若遇敌军,不必浪战,即刻结阵固守,吸引司马复的全部注意!”
“遵命!”
“中军主力,随我转向东北,沿此间溪谷,急行军!”
李瑥马鞭遥指一个不起眼的方向,“司马复的注意力既被磨盘谷所吸引,其主力必埋伏于左近,企图侧击我滞留之师。

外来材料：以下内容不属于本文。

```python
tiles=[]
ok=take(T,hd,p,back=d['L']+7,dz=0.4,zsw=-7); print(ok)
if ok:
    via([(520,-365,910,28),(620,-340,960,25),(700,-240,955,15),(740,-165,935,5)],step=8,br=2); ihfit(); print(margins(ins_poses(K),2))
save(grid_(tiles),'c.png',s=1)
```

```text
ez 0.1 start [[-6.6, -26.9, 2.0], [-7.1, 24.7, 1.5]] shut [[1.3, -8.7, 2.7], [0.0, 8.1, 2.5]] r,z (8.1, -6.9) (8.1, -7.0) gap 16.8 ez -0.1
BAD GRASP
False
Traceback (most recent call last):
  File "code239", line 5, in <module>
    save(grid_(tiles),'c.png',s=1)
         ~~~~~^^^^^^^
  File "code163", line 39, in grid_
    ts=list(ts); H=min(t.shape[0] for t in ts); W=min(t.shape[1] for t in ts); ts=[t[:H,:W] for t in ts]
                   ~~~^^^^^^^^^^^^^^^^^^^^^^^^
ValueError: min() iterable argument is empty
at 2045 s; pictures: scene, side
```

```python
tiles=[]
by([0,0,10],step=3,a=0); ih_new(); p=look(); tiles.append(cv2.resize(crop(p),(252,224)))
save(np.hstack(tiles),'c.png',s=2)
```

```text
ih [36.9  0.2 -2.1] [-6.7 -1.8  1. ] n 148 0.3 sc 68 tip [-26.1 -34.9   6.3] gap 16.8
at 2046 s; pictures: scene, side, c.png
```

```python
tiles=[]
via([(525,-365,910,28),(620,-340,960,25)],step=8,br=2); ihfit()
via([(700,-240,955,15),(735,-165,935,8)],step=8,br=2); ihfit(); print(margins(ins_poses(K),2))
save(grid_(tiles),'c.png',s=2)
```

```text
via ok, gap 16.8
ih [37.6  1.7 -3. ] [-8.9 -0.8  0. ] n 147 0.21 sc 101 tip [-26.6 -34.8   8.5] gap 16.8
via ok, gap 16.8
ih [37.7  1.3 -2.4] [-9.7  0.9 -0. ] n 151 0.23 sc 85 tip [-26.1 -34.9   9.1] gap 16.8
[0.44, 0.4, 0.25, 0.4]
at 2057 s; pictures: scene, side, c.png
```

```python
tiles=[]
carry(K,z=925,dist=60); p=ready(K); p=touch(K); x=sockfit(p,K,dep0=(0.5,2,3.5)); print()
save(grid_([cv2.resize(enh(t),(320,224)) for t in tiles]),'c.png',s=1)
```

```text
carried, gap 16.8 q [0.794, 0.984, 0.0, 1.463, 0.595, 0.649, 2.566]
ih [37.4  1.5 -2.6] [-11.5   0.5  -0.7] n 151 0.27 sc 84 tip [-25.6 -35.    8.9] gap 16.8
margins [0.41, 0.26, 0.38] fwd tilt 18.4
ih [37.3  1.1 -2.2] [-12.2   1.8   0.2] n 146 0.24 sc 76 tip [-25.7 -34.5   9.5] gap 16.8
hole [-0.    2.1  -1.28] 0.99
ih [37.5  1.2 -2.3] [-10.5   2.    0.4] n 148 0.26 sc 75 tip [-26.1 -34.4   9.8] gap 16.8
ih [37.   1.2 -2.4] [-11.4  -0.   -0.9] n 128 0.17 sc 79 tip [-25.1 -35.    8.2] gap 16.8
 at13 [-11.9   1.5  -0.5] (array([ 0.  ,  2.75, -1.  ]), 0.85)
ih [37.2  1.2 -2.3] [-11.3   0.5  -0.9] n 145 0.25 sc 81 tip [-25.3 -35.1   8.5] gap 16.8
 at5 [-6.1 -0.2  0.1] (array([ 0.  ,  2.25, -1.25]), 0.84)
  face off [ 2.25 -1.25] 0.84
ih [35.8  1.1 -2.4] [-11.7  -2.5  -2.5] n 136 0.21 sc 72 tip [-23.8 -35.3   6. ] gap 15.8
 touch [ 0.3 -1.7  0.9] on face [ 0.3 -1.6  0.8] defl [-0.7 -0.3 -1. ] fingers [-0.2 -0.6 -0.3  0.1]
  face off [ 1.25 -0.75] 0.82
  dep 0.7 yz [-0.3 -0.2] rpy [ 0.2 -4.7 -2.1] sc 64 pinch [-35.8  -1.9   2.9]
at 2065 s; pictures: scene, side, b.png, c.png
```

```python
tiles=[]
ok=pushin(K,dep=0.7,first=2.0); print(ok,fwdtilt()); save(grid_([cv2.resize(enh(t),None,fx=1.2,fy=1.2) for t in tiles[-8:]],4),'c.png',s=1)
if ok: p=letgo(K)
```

我军便将计就计,反客为主,抢在他动作之前,直插其侧翼!”
军令下达,五千前军重整队列,军旗招展,鼓声隆隆,浩浩荡荡向着磨盘谷进发。
李瑥亲率的三万五千主力则悄然转向,没入东北方向的隐蔽溪谷。
磨盘谷中,蜀军前军依令而行,步步为营。
兵士手持盾牌,长戟如林,警惕扫视着两侧高坡。
果然,当队伍行至谷地中央时,两侧山坡上突然响起尖锐的梆子声,紧接着,稀疏的箭矢抛射而下,力道疲软,与其说是攻击,不如说是挑衅。
“结阵!”
前军将领厉声大喝。
前军都是精悍老卒,训练有素,迅速向中心收缩,转瞬结成坚固圆阵,盾牌在外,长戟朝天,静待敌军出现。
正如李瑥所料,真正的攻击并非来自谷口。
几乎就在同时,西侧的山林中,无数旌旗涌动,司马军主力如潮水般从隐蔽的阵地中现身,阵列严整,直逼谷中蜀军的侧翼,意图一举将其压垮。
司马氏的帅旗出现在一处高坡上。
司马复身披玄甲,面容平静,只是在看到蜀军前军迅速结阵固守时,眉毛微微一挑。
他正欲下令全线压上,彻底吃掉这股诱饵,但就在他的部队阵列尚未完全展开之际,东北方向的山丘之后,响起沉闷而连绵的号角声!
呜——呜——
司马复转头,瞳孔收缩。
只见东北方向的山丘棱线上,漫山遍野出现了蜀军旗帜。
三万五千蜀军主力,凭借着快速的迂回急行军,竟抢先一步出现在司马军主力的右翼!
李瑥的战术意图明确而狠辣:以偏师为饵,诱出伏虎,再以主力雷霆一击。
喊杀声震天动地,蜀军将士士气如虹,朝着司马军暴露的侧翼猛扑过来。
司马军阵中出现短暂骚乱,侧翼面对突如其来的打击,阵脚一时不稳。
但高处帅旗之下的司马复神情迅速恢复平静。
他对身旁的传令官下令:“即刻执行磐石案。
后军转前军,弓弩手交替掩护,全军向鹰嘴崖高地梯次收缩,结车阵。”
令旗挥动,战场上原本急促的进攻金鼓声戛然而止,取而代之的是鸣金声。
司马军展现出了惊人的训练素质与纪律性。